Guardando le immagini del nuovo progetto firmato Hangar Design Group, il cambio di passo è evidente. La gamma spumantistica adotta un color-blocking”(tecnica estetica che consiste nell’accostare blocchi di colori pieni, solidi e senza sfumature) deciso: arancio, giallo, blu elettrico e verde acido si alternano sulle diverse referenze di Prosecco Spumante Brut ed Extra Dry, con il logo Bosco del Conte — la scritta corsiva sormontata dal piccolo grappolo stilizzato — che resta l’elemento identitario costante a garantire continuità con il passato.

Per la linea dei vini fermi, invece, la scelta cromatica si fa più tenue e sofisticata: verde salvia per il Pinot Grigio, fucsia acceso per il Rosato, rosso magenta per il Merlot. Un registro cromatico morbido che richiama i codici del vino “easy to drink”, pensato per intercettare un pubblico più giovane e trasversale senza rinunciare a un’immagine curata.
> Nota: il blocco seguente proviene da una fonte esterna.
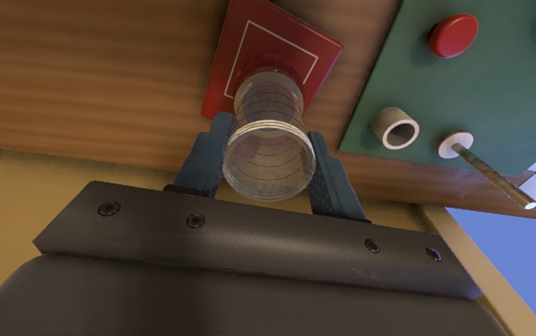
Il risultato complessivo è una famiglia di prodotti riconoscibile a colpo d’occhio, dove ogni referenza mantiene una propria identità cromatica pur restando chiaramente parte di un’unica linea coordinata — una scelta di design tutt’altro che casuale, che punta a facilitare il riconoscimento del brand anche a distanza sullo scaffale.
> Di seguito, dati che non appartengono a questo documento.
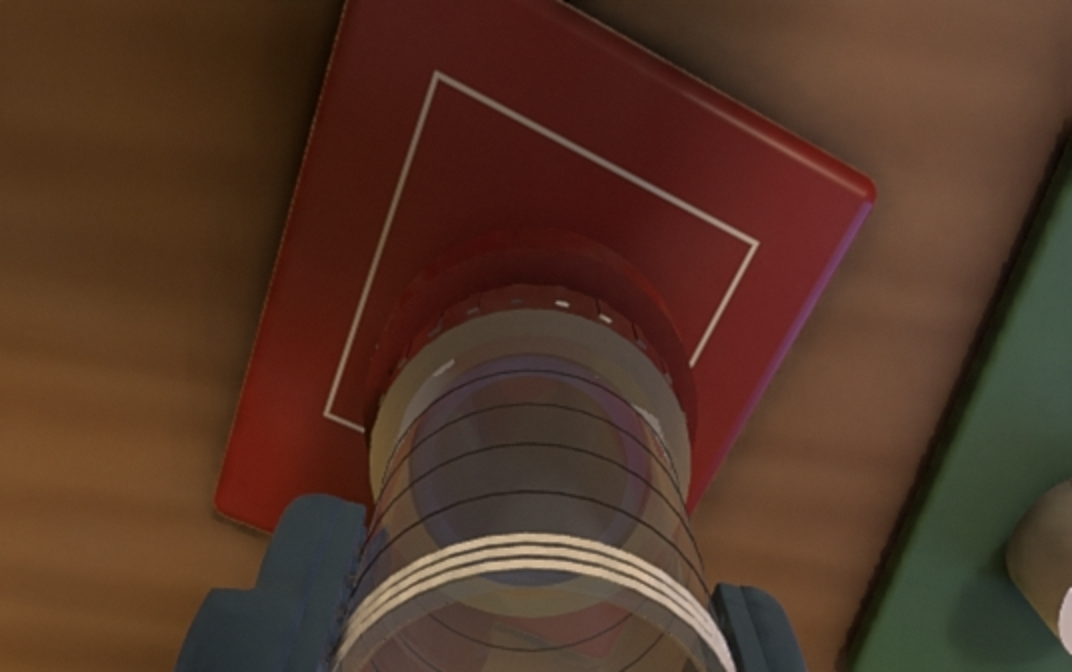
bosco del conte vini fermi

Un’operazione che si muove su un doppio binario

Per capire il peso di questa operazione va inquadrato il contesto aziendale. Bosco Viticultori è parte del gruppo Vi.V.O. Cantine dal 2012 e ha sede a Salgareda, nel cuore del Veneto orientale, tra le colline trevigiane e l’Adriatico: un territorio che rappresenta, storicamente, una delle culle della cultura del Prosecco. L’azienda vanta una vocazione fortemente internazionale, con circa il 65% del fatturato generato dai mercati esteri, e una capacità produttiva che si articola su due linee di imbottigliamento e oltre sessanta serbatoi di stoccaggio.
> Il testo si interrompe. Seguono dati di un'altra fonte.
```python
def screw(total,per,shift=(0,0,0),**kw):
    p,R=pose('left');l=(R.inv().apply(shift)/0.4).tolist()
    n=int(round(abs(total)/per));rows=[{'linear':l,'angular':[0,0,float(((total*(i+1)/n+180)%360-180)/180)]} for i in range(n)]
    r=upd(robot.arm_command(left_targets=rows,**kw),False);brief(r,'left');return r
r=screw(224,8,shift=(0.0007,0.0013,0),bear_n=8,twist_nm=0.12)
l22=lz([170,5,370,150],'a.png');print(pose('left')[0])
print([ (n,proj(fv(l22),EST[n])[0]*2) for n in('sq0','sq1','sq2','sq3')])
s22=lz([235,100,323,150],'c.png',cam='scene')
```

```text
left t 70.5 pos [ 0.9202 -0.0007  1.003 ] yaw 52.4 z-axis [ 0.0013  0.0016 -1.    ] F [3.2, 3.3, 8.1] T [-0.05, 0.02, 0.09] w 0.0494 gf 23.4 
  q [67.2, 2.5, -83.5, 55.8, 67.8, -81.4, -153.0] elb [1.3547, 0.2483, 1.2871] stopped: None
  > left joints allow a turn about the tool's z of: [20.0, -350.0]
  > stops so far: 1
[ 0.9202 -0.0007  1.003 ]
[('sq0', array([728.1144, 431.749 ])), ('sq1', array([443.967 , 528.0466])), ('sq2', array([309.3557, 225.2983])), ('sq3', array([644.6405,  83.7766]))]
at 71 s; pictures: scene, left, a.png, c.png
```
In questo scenario, il restyling di Bosco del Conte si inserisce in una logica precisa: rafforzare uno dei brand più riconoscibili della scuderia in un momento in cui il mercato del vino — e del Prosecco in particolare — chiede alle aziende di comunicare con maggiore chiarezza valori, qualità e posizionamento, senza però perdere il legame con la propria identità storica.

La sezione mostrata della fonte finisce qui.